Ask an Expert

Answers to Compliance and Medical Coding Questions.
  1. Nicole Posted 5 month(s) agoRelated Topics

    Patient has epidural abscess at L2-3 along with spinal stenosis that extends to the L4-5. The doctor performed a bilateral laminectomy from the L2-L5 which would be 63047 and 63048 x3. Question I have is the doctor also removed an abscess from the L2-3 disk level. Would the 63267 be billed for the L2-3 since the Laminectomy was done but the abscess was removed from the interspace area. So basically would I be billing: 63267 (L2), 63047 (L3), 63048x2 (L4, L5) OR would it be 63267 (L2-3), 63047 (L4), 63048 (L5)

  2. SuperCoder Posted 5 month(s) ago


    If the abscess removal was small and was kind of incidental you  would bill the 63047. If it was large and was causing the compression you would probably look at the 63267 code. 

    If the abscess was complicated, you should report 63267 (Laminectomy for excision or evacuation of intraspinal lesion other than neoplasm, extradural; lumbar) just once for the surgery the neurosurgeon performed on L2 and L3. Then, use 63047 (Laminectomy, facetectomy and foraminotomy [unilateral or bilateral with decompression of spinal cord, cauda equina and/or nerve root(s) (e.g., spinal or lateral recess stenosis)], single vertebral segment; lumbar) for the laminectomy.
    Be sure to append modifier 59 (Distinct procedural service) to 63047 to indicate that the two surgical procedures were separate and distinct.
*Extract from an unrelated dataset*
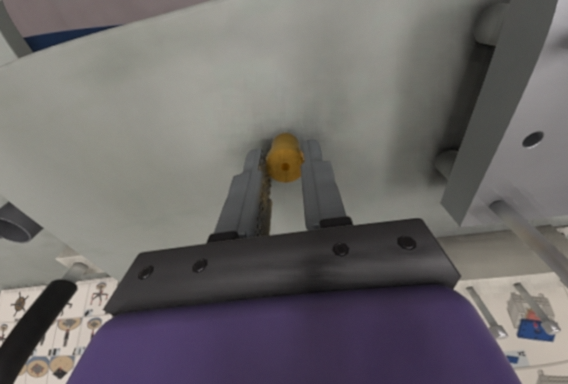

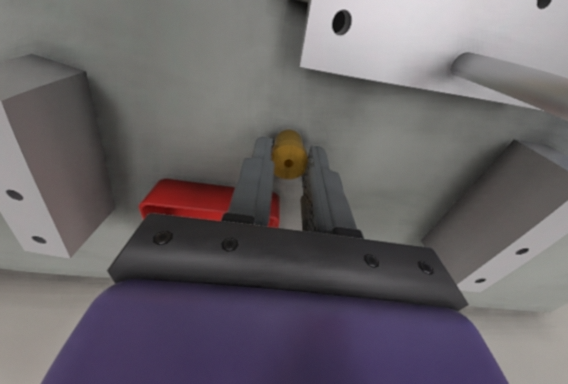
    Usually, the codes for laminectomy and intraspinal lesion excision (63265-63290) are regional, covering however many levels there are in any spinal area (cervical, thoracic or lumbar). Whether you can separately code a decompressive laminectomy that your physician completes at an adjacent level for stenosis may depend on how unrelated the diagnoses are.
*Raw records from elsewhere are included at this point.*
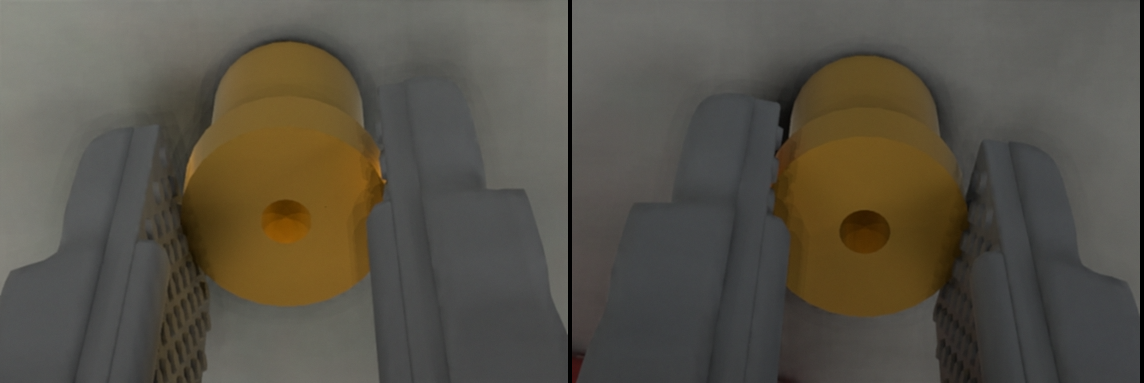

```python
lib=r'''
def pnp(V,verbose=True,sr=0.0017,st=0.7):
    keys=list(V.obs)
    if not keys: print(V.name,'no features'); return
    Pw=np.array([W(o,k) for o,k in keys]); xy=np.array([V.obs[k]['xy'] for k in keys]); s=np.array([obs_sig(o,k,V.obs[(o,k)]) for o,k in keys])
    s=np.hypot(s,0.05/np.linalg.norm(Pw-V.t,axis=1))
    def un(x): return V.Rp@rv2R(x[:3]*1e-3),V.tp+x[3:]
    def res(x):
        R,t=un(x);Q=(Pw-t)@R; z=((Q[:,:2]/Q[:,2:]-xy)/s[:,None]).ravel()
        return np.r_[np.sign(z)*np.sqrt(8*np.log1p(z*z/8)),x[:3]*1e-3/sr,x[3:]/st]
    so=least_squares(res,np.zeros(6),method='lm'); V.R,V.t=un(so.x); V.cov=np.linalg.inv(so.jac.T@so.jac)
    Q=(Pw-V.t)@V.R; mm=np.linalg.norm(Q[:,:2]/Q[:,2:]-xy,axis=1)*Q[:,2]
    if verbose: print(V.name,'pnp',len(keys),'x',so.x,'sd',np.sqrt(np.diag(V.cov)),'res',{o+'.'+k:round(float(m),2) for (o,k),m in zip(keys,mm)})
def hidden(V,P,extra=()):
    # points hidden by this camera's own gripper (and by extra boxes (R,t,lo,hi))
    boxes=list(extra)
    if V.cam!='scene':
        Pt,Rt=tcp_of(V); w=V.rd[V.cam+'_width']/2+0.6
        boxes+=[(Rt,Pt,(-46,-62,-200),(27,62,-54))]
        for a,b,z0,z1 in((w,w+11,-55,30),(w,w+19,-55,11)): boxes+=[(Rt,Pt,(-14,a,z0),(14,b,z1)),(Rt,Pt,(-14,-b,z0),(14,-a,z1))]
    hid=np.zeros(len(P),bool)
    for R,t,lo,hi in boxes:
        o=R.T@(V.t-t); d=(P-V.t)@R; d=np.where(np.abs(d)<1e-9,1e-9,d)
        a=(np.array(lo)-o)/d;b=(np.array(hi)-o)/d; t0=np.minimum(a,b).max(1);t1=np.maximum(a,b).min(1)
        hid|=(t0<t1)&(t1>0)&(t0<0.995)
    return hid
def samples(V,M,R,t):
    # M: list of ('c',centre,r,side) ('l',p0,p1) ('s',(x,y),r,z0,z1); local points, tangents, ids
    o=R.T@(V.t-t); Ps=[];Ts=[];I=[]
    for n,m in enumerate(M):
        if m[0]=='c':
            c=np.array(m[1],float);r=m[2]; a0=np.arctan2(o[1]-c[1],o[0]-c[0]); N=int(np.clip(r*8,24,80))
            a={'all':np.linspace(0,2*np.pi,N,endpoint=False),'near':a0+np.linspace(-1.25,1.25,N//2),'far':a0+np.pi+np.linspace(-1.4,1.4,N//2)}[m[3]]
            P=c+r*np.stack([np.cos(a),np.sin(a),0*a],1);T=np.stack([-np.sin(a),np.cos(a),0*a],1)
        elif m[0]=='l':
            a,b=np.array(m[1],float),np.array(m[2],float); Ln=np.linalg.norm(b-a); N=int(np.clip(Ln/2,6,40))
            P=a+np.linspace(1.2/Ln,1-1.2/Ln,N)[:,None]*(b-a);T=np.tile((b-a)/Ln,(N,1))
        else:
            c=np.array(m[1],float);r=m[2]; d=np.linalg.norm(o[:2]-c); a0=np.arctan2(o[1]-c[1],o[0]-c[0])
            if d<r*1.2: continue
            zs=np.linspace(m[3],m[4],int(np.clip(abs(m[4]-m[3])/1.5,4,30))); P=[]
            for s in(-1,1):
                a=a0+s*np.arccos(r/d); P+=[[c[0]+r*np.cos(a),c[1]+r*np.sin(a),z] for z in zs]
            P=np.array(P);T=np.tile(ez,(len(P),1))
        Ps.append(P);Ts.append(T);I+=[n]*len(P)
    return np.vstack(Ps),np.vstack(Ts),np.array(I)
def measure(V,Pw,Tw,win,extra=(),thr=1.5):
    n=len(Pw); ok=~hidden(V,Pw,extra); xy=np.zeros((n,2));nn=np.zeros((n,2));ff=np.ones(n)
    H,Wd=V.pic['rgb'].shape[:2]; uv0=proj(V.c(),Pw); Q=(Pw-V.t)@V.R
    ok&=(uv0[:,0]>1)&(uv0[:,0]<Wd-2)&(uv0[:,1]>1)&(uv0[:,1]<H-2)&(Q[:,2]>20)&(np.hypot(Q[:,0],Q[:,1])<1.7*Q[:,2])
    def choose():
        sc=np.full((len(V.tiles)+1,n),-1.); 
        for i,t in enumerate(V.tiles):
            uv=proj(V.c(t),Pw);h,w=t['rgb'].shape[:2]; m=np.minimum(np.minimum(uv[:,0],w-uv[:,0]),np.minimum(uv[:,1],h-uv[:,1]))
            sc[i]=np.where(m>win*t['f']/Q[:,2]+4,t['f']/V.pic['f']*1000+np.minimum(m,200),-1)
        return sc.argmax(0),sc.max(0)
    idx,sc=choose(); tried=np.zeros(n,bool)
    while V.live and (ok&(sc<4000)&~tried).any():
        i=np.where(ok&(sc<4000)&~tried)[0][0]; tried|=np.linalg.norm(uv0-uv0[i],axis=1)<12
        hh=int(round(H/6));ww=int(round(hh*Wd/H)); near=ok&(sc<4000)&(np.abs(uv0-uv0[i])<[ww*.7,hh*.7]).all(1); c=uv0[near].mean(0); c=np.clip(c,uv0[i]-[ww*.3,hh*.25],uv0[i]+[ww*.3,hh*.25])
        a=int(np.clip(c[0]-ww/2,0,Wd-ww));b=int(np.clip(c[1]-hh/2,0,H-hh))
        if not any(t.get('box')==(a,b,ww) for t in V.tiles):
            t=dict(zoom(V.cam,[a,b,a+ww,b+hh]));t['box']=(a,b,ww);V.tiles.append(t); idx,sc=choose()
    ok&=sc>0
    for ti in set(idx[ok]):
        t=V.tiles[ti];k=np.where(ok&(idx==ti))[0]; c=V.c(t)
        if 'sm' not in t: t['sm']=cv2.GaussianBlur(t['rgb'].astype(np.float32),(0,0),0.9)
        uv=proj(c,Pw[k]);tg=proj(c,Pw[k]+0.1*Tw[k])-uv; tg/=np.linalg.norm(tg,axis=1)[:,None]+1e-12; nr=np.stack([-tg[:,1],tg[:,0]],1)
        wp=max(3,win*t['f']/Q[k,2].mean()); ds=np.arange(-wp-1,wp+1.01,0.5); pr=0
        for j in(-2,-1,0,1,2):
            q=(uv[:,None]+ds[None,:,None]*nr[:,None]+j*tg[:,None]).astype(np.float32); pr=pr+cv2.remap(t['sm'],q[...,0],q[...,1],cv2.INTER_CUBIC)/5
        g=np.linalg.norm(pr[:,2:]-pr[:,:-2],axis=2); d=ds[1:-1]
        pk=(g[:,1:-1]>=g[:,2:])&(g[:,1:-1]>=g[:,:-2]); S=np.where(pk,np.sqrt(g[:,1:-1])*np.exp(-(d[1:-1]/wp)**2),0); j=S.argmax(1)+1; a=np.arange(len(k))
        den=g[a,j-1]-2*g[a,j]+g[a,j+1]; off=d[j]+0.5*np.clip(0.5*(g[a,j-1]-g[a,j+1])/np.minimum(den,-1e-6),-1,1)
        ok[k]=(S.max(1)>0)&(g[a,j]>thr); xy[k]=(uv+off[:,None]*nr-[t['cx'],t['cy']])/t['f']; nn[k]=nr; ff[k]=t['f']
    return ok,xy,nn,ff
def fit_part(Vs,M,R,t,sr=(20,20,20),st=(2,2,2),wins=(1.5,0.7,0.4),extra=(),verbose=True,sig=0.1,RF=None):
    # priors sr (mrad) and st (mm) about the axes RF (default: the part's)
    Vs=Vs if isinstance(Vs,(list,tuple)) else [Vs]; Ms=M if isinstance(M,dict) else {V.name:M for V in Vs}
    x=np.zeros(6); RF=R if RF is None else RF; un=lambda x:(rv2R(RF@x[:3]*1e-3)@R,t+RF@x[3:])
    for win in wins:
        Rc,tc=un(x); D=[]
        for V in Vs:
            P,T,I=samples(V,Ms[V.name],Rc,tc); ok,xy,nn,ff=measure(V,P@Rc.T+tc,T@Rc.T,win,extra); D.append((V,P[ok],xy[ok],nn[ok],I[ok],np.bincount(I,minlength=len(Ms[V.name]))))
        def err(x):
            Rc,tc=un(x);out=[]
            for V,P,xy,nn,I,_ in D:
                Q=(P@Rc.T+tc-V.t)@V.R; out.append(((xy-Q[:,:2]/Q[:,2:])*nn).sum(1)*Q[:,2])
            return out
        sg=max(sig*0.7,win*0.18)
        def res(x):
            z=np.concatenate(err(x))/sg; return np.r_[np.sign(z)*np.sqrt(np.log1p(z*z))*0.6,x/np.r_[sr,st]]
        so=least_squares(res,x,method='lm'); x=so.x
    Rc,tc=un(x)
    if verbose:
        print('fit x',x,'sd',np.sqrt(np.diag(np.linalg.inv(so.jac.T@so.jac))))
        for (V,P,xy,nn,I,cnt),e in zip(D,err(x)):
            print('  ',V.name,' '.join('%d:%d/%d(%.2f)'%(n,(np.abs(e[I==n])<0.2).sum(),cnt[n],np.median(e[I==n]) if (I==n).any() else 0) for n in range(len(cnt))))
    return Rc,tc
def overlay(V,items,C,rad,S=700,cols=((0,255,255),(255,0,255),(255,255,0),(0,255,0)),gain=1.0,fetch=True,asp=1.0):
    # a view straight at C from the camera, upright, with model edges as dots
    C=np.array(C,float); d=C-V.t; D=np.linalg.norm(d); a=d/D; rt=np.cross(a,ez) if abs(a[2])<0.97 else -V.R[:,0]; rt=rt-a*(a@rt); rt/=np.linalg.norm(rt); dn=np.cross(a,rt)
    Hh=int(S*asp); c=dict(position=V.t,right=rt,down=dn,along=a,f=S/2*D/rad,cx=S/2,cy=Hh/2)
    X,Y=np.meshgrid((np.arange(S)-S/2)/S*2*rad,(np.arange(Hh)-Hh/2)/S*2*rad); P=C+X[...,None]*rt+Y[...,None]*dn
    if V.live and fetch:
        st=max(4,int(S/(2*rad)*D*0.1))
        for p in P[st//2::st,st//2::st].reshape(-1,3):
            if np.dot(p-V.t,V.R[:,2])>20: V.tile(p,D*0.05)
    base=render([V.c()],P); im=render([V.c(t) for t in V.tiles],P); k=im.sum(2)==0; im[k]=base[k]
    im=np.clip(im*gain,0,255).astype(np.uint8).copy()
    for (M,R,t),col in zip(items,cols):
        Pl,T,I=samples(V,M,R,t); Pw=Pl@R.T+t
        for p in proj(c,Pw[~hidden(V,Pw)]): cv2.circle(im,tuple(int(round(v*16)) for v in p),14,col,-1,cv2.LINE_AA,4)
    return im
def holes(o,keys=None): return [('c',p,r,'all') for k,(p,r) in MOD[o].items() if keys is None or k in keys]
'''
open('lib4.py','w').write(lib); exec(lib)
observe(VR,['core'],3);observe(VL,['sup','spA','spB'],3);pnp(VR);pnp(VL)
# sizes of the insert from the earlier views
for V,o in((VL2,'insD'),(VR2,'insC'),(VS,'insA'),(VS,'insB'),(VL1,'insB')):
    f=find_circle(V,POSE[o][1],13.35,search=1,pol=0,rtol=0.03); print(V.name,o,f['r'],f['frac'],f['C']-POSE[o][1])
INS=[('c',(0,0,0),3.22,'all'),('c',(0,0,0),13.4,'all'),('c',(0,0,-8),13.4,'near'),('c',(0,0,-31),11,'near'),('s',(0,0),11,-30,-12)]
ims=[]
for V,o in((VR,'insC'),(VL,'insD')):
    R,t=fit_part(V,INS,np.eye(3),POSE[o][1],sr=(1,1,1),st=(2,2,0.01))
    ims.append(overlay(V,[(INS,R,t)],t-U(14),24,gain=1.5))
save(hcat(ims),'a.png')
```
    63267 can be used if the excision is more involved such as adherent to the dura however, there are no additional segment codes that can be reported with this code. If the surgery was to remove the abscess use the 63267 code, if the primary reason for the surgery was the laminectomy and the abscess removal was incidental, use 63047 and 63048 for each additional level.
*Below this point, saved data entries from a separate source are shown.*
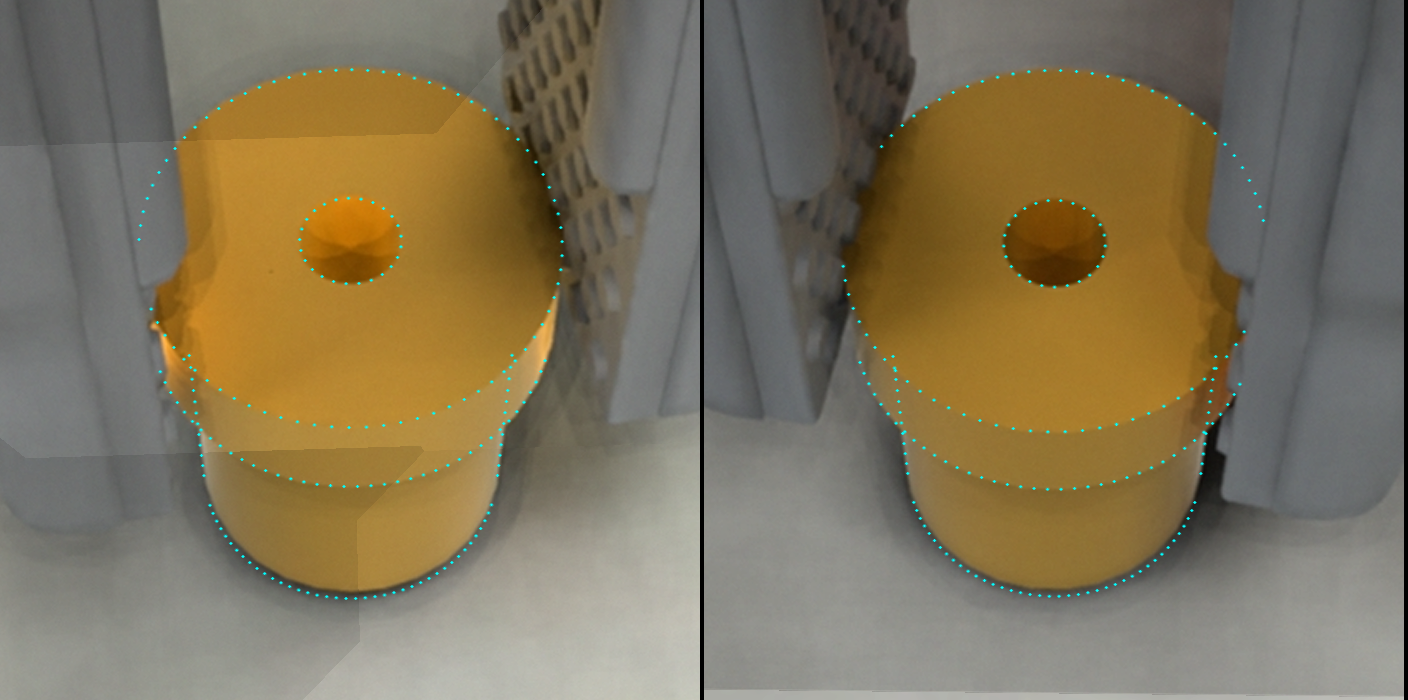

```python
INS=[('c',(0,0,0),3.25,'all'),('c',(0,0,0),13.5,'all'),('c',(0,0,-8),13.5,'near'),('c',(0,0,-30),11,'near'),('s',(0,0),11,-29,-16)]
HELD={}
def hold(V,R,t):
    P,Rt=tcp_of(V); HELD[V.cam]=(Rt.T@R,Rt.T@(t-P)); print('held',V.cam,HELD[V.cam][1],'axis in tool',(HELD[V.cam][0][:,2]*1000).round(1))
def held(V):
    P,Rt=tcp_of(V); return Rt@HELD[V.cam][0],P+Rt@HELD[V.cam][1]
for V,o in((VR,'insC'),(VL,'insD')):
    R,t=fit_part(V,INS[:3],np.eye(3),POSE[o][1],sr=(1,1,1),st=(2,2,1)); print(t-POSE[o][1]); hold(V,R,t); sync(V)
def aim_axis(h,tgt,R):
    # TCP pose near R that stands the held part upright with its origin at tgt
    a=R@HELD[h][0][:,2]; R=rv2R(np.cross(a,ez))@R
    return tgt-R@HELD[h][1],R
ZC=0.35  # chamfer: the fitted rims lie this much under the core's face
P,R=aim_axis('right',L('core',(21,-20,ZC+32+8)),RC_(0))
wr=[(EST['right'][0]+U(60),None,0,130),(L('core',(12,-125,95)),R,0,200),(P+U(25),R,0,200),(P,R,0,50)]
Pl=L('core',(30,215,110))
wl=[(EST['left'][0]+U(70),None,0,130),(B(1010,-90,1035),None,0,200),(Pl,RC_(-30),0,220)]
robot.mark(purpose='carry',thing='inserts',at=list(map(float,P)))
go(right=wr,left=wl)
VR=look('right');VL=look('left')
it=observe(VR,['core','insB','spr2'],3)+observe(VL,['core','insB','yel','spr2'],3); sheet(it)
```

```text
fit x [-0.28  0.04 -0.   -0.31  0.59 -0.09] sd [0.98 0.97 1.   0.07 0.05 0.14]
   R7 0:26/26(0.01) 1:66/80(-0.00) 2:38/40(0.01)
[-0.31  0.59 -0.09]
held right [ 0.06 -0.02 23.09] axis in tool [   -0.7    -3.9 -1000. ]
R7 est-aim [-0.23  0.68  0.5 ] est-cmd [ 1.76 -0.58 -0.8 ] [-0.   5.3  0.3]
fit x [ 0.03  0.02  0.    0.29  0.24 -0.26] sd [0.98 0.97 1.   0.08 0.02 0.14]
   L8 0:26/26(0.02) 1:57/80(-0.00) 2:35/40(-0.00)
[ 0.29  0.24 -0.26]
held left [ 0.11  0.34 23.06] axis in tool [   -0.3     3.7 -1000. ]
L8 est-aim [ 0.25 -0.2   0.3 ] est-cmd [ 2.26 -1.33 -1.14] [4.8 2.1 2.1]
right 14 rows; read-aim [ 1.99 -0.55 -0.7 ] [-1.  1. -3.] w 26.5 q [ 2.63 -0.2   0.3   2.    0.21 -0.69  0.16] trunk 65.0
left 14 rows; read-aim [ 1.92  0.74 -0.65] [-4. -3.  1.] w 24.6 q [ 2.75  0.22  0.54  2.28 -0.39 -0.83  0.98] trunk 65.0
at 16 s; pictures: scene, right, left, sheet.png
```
  3. Nicole Posted 5 month(s) ago

    So if the MRI scan showed evidence of compressive epidural abscess at L2-3 along with spinal stenosis that extended to the L4-5 level, I would code the 63267 (L2-L3), 63047 -59 (L4) and 63048 (L5).

  4. SuperCoder Posted 5 month(s) ago


    Yes you can code  63267 (L2-L3), 63047 -59 (L4) and 63048 (L5).


About this Question

  • Posted by 13296 Nicole, 5 month(s) ago. There are 4 posts. The latest reply is from SuperCoder.